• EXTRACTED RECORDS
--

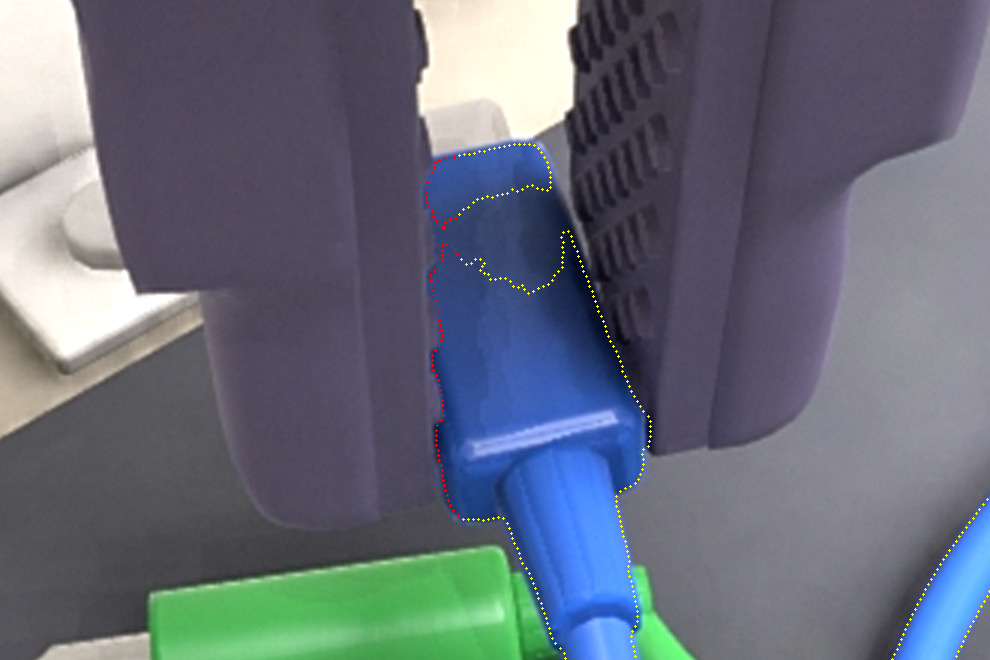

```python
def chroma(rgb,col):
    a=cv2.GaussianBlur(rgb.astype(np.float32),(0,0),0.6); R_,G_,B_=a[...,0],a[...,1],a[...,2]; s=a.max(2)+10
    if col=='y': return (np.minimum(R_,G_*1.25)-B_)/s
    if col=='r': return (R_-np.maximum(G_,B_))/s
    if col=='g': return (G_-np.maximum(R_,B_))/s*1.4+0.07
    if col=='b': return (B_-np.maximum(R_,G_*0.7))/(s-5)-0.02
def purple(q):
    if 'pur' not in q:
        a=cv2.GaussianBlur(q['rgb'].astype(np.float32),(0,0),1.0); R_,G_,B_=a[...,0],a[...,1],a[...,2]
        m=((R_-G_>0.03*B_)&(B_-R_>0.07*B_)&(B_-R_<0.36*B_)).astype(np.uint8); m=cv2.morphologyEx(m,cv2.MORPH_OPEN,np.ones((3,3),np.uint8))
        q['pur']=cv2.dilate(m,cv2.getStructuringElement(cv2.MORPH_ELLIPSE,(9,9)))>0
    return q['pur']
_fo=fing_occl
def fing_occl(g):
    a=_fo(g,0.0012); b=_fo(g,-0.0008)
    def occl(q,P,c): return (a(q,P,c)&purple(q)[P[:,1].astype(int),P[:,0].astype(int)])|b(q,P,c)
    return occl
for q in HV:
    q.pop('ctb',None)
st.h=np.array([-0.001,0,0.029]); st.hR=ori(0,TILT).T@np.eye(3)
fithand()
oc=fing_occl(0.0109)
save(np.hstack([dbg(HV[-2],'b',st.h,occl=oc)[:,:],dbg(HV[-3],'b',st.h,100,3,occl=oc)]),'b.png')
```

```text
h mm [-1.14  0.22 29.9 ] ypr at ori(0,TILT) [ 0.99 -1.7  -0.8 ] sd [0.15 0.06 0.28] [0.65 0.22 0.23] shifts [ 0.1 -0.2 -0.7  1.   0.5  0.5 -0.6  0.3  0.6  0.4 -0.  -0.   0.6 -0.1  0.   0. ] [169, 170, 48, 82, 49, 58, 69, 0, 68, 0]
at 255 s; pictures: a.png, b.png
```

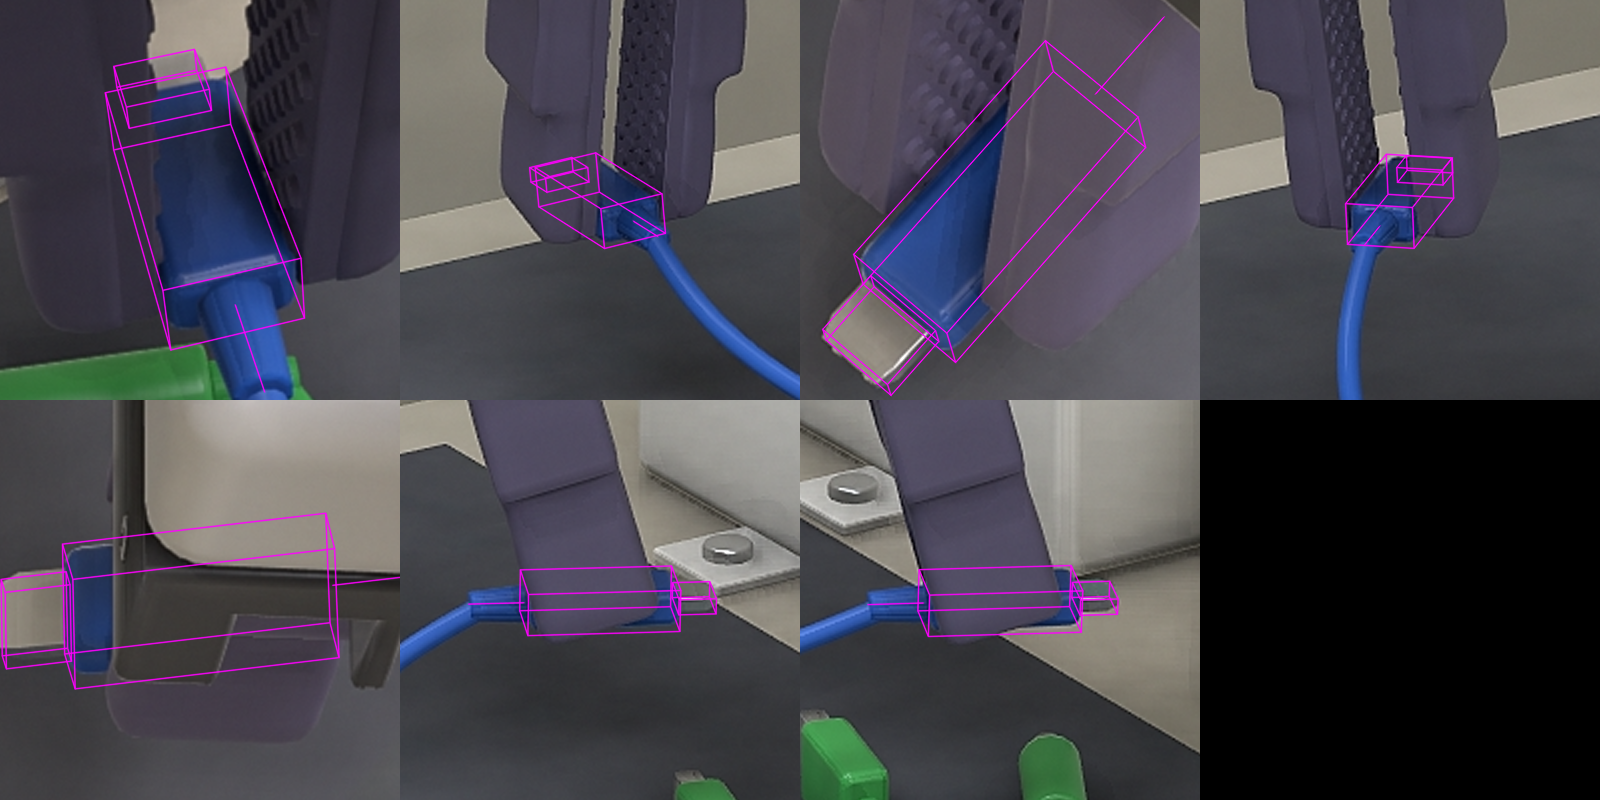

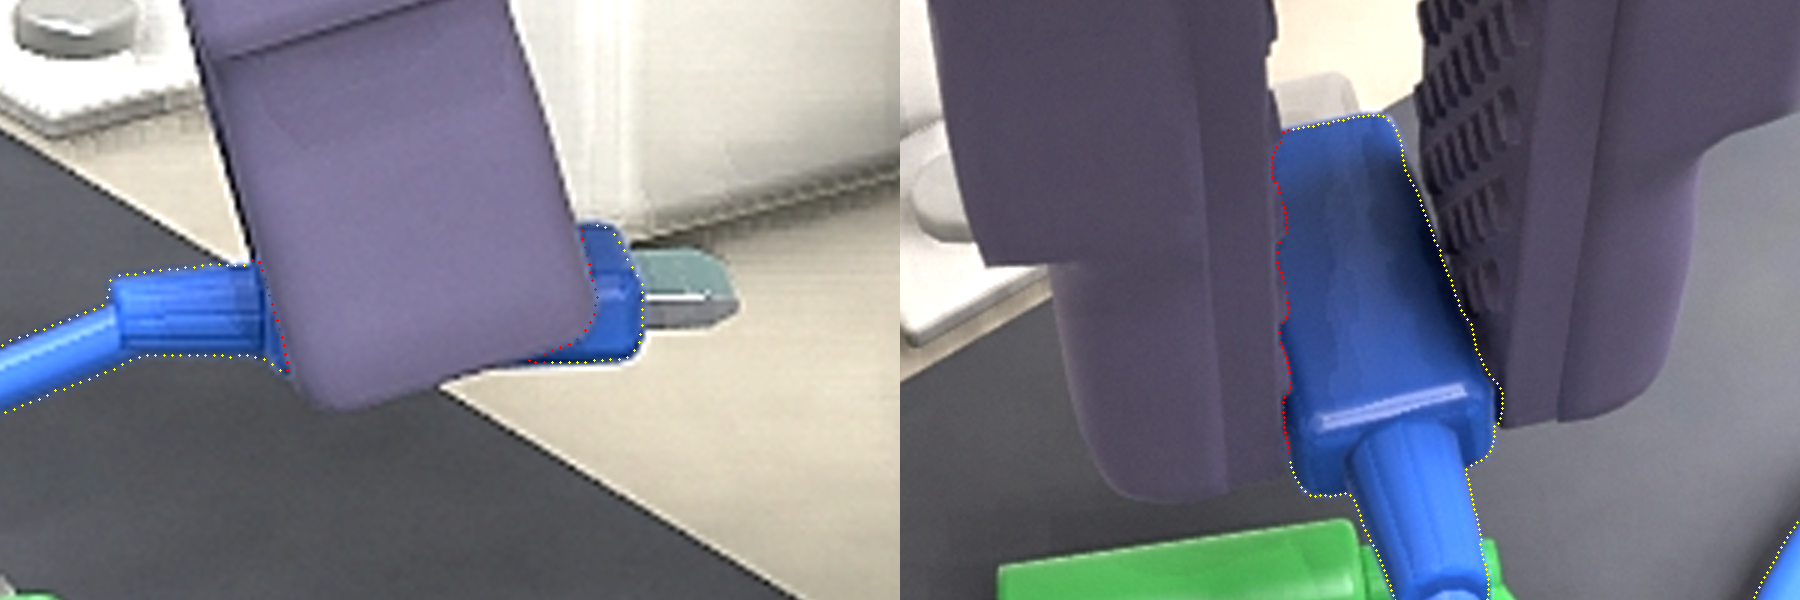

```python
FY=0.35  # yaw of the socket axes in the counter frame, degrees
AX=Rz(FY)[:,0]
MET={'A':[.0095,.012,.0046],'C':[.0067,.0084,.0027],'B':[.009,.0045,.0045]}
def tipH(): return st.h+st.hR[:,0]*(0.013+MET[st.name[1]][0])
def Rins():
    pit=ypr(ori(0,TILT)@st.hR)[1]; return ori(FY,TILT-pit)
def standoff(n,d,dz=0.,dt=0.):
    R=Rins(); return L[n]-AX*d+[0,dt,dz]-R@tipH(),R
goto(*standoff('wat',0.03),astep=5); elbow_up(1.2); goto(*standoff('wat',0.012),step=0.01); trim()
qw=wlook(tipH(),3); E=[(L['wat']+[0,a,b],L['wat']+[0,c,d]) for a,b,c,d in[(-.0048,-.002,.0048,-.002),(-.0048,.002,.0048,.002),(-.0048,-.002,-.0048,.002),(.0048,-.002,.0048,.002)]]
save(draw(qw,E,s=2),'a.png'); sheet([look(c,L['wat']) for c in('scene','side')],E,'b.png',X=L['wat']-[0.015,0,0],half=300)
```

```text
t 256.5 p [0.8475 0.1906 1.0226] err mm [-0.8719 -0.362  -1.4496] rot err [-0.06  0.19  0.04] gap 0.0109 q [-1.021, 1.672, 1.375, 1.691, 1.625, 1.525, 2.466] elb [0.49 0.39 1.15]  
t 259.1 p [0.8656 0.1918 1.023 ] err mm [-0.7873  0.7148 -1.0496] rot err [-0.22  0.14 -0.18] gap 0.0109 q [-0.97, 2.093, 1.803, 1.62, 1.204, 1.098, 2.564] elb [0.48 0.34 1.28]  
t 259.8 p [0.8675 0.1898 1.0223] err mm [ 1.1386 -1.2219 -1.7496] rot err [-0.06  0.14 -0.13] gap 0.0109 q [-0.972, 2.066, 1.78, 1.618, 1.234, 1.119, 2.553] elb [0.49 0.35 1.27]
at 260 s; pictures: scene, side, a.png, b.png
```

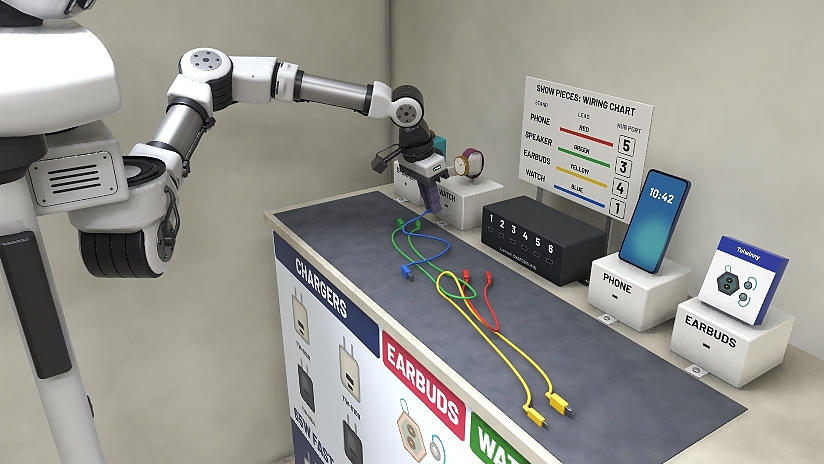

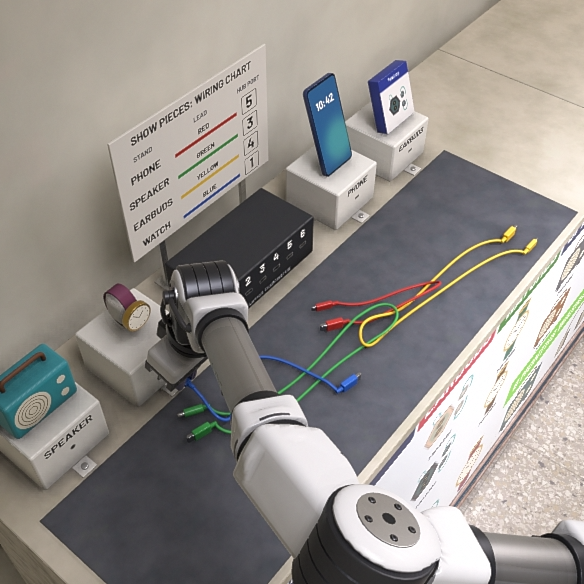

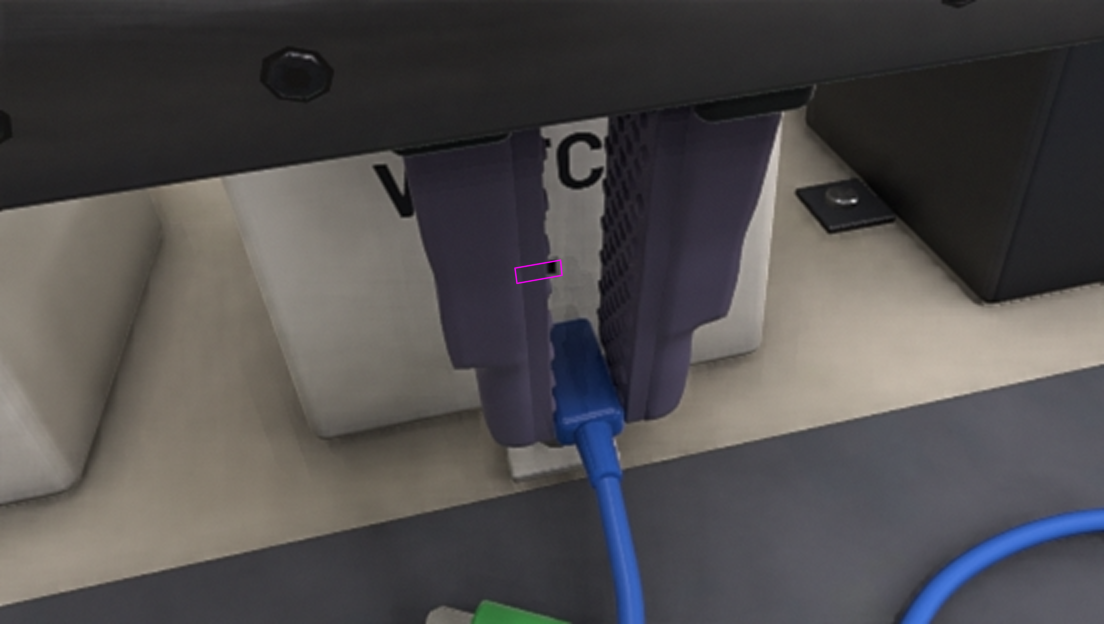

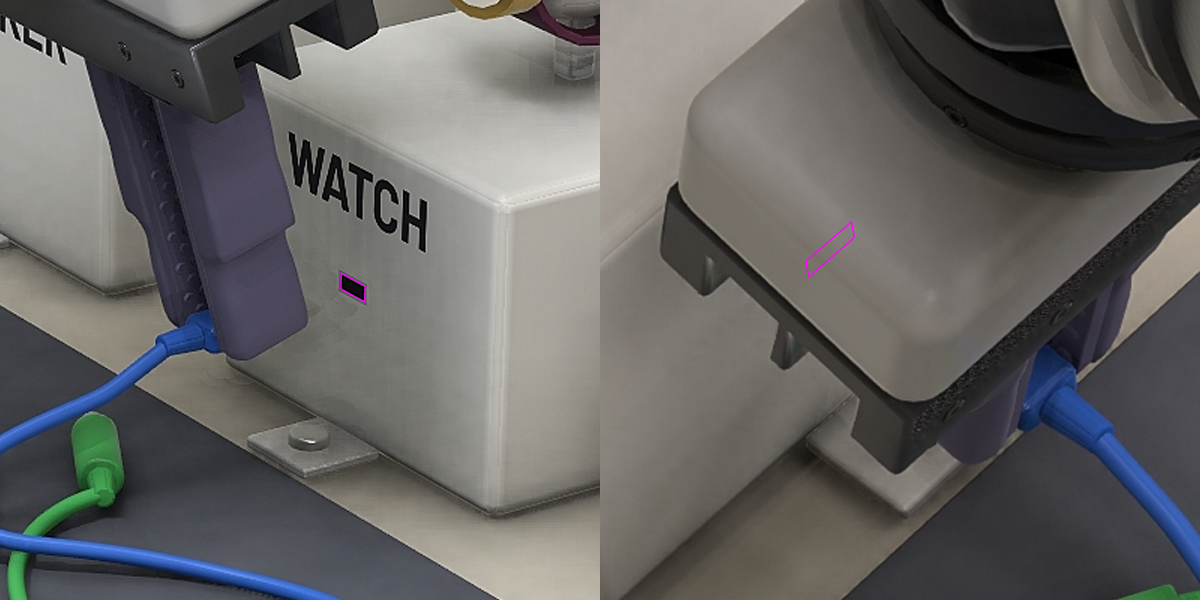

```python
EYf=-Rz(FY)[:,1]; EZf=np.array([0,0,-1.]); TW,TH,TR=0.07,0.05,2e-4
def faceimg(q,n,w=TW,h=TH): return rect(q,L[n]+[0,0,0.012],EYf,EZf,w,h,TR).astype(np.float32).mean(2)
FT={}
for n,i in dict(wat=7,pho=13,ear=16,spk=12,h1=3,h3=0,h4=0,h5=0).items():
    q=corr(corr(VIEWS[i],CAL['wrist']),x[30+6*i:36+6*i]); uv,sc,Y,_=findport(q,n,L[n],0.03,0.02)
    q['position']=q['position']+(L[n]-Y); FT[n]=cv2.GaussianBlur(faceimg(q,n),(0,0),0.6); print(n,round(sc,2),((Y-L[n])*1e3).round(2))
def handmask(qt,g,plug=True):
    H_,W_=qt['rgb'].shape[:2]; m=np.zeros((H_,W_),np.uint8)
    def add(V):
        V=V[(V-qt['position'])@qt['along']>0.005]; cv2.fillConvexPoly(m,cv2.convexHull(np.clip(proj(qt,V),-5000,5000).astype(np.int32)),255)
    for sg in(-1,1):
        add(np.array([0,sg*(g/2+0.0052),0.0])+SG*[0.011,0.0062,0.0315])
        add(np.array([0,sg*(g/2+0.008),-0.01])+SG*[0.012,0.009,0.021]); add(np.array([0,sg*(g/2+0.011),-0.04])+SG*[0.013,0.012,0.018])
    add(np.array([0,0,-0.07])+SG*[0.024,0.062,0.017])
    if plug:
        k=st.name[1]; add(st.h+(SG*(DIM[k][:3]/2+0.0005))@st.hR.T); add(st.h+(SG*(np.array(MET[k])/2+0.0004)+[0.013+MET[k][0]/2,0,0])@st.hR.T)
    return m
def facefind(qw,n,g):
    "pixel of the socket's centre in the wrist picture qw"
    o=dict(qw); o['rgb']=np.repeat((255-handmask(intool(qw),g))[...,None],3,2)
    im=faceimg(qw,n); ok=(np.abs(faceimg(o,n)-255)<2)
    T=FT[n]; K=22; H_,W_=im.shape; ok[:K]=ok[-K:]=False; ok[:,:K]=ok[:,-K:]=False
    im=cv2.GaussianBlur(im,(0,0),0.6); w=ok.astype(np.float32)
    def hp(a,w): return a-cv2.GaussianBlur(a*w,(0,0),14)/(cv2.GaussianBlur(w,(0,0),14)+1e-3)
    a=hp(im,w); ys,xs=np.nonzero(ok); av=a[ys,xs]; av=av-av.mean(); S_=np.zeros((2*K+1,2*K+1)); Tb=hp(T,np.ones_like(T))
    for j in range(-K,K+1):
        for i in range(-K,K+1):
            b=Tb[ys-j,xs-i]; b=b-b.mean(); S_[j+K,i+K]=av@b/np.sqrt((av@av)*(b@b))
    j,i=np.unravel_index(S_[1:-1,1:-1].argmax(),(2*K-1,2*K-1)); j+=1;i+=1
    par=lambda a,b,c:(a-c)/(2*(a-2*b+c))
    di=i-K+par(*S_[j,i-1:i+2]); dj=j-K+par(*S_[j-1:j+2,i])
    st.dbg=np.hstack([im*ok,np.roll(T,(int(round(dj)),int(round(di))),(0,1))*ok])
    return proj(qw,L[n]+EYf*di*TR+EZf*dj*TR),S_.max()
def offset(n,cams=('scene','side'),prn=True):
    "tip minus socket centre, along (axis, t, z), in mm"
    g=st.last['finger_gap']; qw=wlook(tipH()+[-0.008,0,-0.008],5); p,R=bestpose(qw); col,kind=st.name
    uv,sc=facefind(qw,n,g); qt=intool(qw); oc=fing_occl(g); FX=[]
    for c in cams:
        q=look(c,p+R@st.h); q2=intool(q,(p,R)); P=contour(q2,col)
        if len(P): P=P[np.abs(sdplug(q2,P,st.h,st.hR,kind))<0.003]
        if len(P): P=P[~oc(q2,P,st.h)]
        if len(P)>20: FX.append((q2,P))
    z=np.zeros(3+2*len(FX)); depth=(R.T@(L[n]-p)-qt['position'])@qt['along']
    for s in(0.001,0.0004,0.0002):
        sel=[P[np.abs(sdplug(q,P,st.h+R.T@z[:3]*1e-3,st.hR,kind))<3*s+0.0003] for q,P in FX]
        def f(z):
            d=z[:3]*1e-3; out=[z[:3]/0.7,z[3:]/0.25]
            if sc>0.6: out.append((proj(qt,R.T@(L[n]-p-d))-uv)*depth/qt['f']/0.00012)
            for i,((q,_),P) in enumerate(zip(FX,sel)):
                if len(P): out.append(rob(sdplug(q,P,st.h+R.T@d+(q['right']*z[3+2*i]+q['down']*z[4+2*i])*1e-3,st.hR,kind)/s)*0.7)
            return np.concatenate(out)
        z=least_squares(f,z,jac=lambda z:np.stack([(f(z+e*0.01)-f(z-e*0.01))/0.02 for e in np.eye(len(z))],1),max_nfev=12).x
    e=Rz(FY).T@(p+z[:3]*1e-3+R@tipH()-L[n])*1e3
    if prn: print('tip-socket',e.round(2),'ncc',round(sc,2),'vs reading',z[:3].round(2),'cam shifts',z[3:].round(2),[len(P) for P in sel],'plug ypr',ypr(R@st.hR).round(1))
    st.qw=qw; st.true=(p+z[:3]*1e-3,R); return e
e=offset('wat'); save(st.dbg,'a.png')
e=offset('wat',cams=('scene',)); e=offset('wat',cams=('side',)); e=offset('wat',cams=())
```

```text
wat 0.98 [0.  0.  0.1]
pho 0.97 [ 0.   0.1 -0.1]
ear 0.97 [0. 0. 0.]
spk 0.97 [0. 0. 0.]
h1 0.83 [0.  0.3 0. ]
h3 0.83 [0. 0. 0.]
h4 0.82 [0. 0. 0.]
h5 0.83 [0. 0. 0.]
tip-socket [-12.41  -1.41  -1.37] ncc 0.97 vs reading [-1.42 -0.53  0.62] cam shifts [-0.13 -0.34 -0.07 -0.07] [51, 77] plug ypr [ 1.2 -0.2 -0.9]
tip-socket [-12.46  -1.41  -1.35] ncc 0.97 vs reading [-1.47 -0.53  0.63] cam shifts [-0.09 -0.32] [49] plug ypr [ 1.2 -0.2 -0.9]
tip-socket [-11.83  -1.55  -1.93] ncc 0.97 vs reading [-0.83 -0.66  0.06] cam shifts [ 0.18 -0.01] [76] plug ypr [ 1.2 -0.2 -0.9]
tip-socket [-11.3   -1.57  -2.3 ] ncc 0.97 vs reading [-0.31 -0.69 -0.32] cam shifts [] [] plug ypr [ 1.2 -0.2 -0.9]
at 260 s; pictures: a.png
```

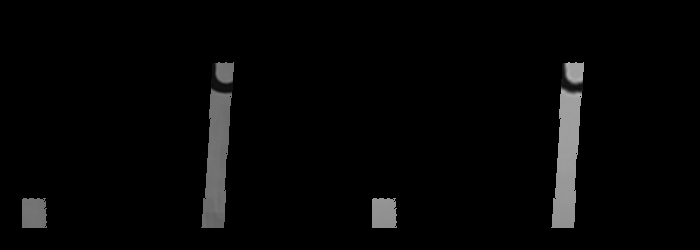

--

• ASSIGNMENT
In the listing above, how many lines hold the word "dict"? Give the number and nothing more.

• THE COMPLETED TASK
2